JAKARTA – Nanik S Deyang menyampaikan perihal pengunduran dirinya sebagai pimpinan BGN untuk melakukan pengobatan di luar negeri untuk penyakit terkait jantung dan akan berangkat pada hari ini

“Saya sampaikan ke Presiden juga dengan beribu maaf sepertinya saya harus mundur sebagai Kepala BGN, demi kesehatan saya, dan karena presiden prihatin dan kasihan dengan saya, presiden menyetujui, namun saya diminta tetap ikut mengawasi BGN,” kata Nanik dalam unggahannya di media sosial Facebook.

Nanik mengatakan, dirinya memilih berobat di luar negeri semata bukan karena tidak percaya dokter Indonesia.

Namun, ia mengeklaim bahwa berobat ke luar negeri untuk memperoleh second opinion atas penyakitnya.

“Dengan berat hati saya akhirnya pamit Bapak Presiden untuk melakukan pengobatan di LN untuk jantung saya, rencananya hari ini, Rabu (22/7), saya berangkat,” tulis Nanik.

Terpisah, Asisten Khusus Presiden Bidang Komunikasi dan Kebijakan Dirgayuza Setiawan mengonfirmasi Nanik S Deyang telah mengajukan pengunduran diri sebagai Kepala Badan Gizi Nasional (BGN).

“Hari ini Ibu Nanik Deyang berpamitan kepada Presiden Prabowo untuk menjalani pengobatan jantung sekaligus mengundurkan diri sebagai Kepala Badan Gizi Nasional,” ujar Yuza seperti yang dikonfirmasi pada Rabu, dilansir dari Antara.

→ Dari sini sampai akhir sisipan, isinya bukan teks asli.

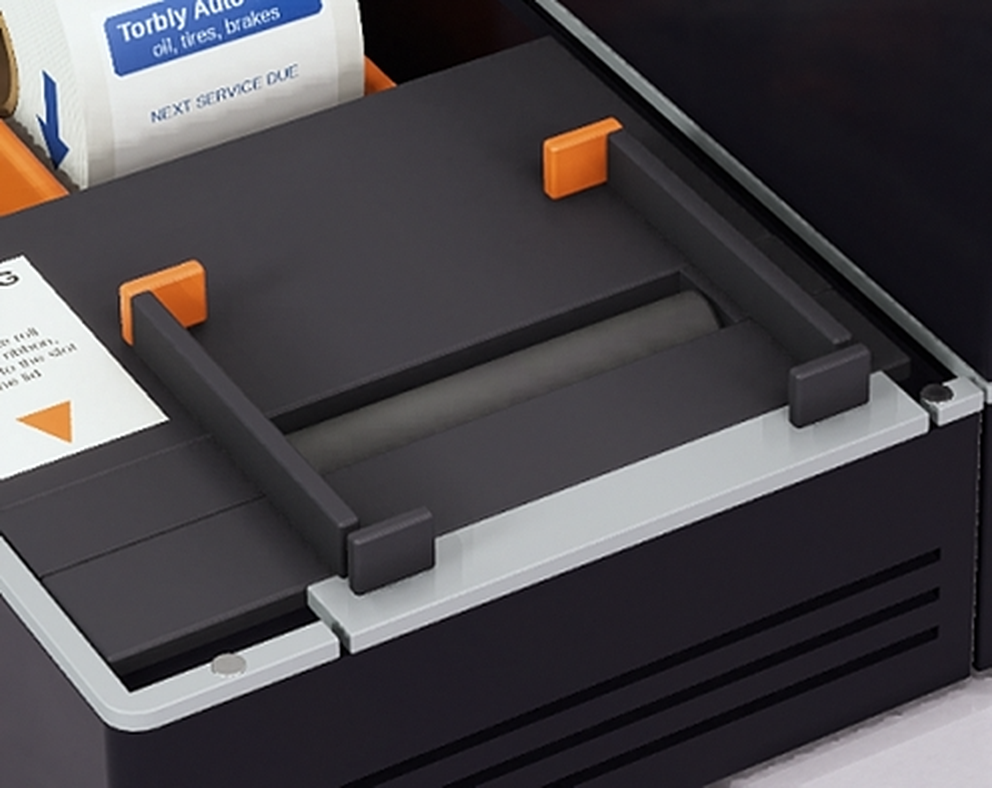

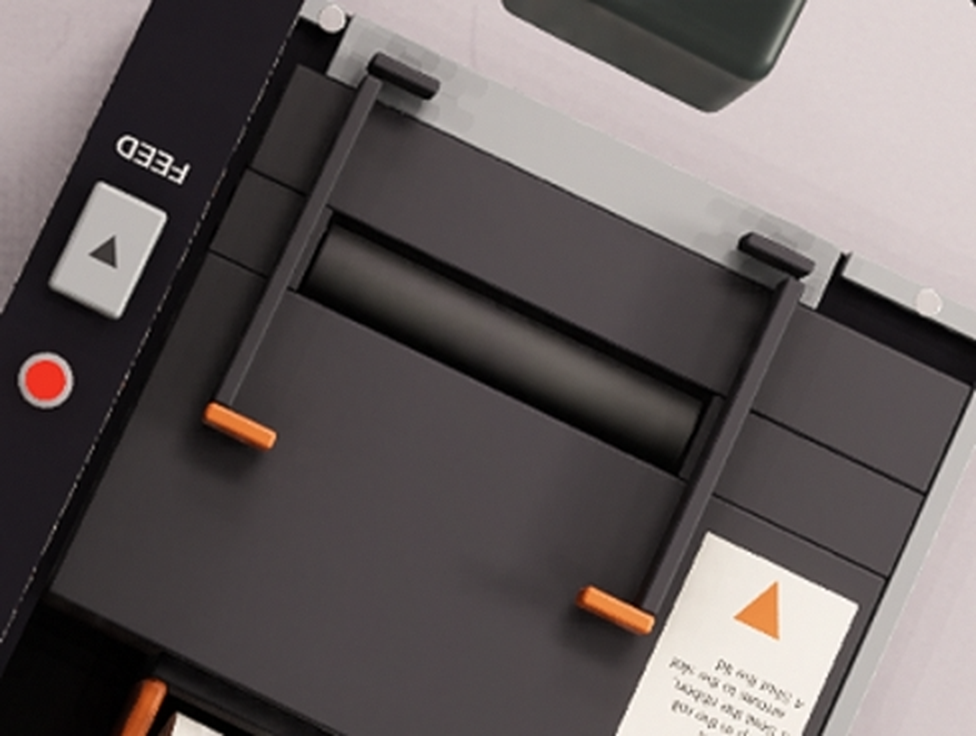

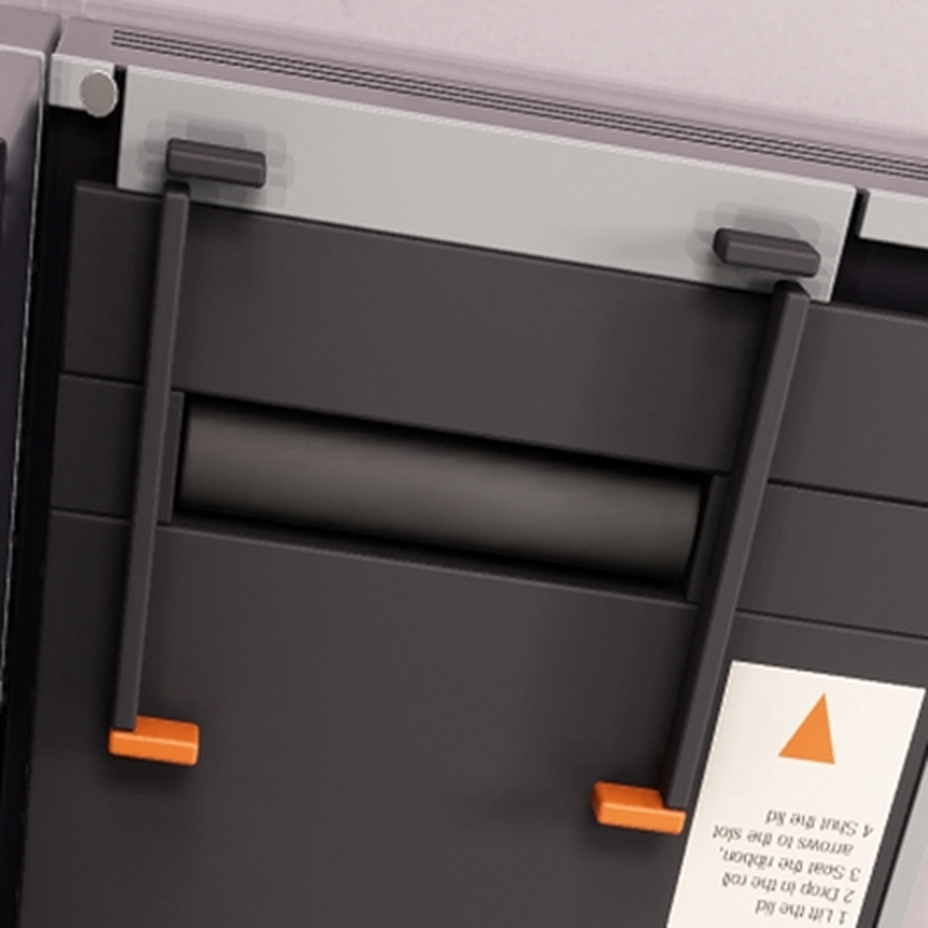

Dia mengatakan bahwa dalam waktu sekitar satu setengah bulan memimpin BGN, Nanik telah membongkar berbagai persoalan dan meletakkan sejumlah fondasi reformasi.

Beberapa langkah yang dilakukan Nanik antara lain mengevaluasi hampir 28.000 Satuan Pelayanan Pemenuhan Gizi (SPPG), mengklasifikasikan 3.000 dapur berdasarkan standar mutu, menghentikan ekspansi dapur di wilayah jenuh.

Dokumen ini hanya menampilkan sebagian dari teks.